Piscitelli: "No gastaría un centavo en alfabetizar (digitalmente) a los docentes que no quieran ser alfabetizados"




Algunos párrafos de la entrevista a Alejandro Piscitelli en Clarín del domingo 26 de julio de 2009:

¿Cuáles son las principales dificultades al llevar las nuevas tecnologías a las aulas?
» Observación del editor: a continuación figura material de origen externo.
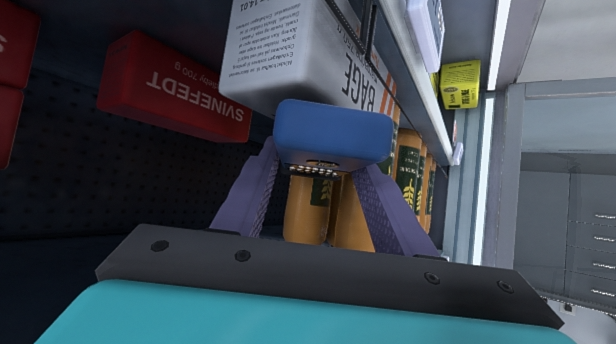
Lo que ocurre con la introducción de la tecnología en el aula es rarísimo. Se dice: "Hay que formar a los docentes en que entiendan y usen mejor la computadora, que usen mejor Internet". Primero habría que ver si eso es posible. Yo cada día estoy más convencido de que no lo es. Estoy totalmente convencido de que darles a los docentes herramientas que no valoran, y que consideran menos importantes y menos interesantes que las de la cultura del libro, es anular la potencialidad de la nueva tecnología. Es como decirles bueno, úsenla como un espejito de color. De mi experiencia en Educ.ar (ver recuadro) me quedó claro que cuando existen brechas y conflictos generacionales y culturales, es infinitamente más importante la actitud que la aptitud. Un docente que no tiene una actitud favorable hacia la tecnología jamás va a adquirir las aptitudes para usarla en forma liberadora. Y lo que va a terminar haciendo es la peor combinación, que es enseñar lo mismo de siempre usando otras herramientas, que es lo que se hace en casi todos lados. Todo sería diferente con una actitud concordante con la del maestro ignorante, que permite callarse la boca. Porque el problema muchas veces es que el docente habla demasiado; no se calla nunca.

Entre 2003 y 2008, Alejandro Piscitelli estuvo al frente de Educ.ar, el portal educativo de la Nación que debe encargarse de la integración de las nuevas tecnologías en el sistema educativo.

De su paso por allí, Piscitelli refiere hechos, casi sin adjetivos valorativos. "Logramos llegar al 15 por ciento de los docentes, que es la proporción de receptivos que se encuentra en cualquier profesión. Entonces, dijimos, habría que llegar a más, e hicimos varias actividades en esa dirección, pero no sé si superamos en mucho ese porcentaje inicial. Eso fue Educ.ar", sentencia.

Y luego dispara: "Ahora yo no gastaría ni un centavo en alfabetizar a los que no quieren ser alfabetizados porque, como decía Shakespeare, 'A buen fin, no hay mal principio; pero a mal fin, no hay buen principio'. Y hay un grupo enorme de docentes que -sobre todo por motivos generacionales- no entienden para qué sirven las tecnologías, las odian, y creen que serían una carga más, con los problemas que ya tienen".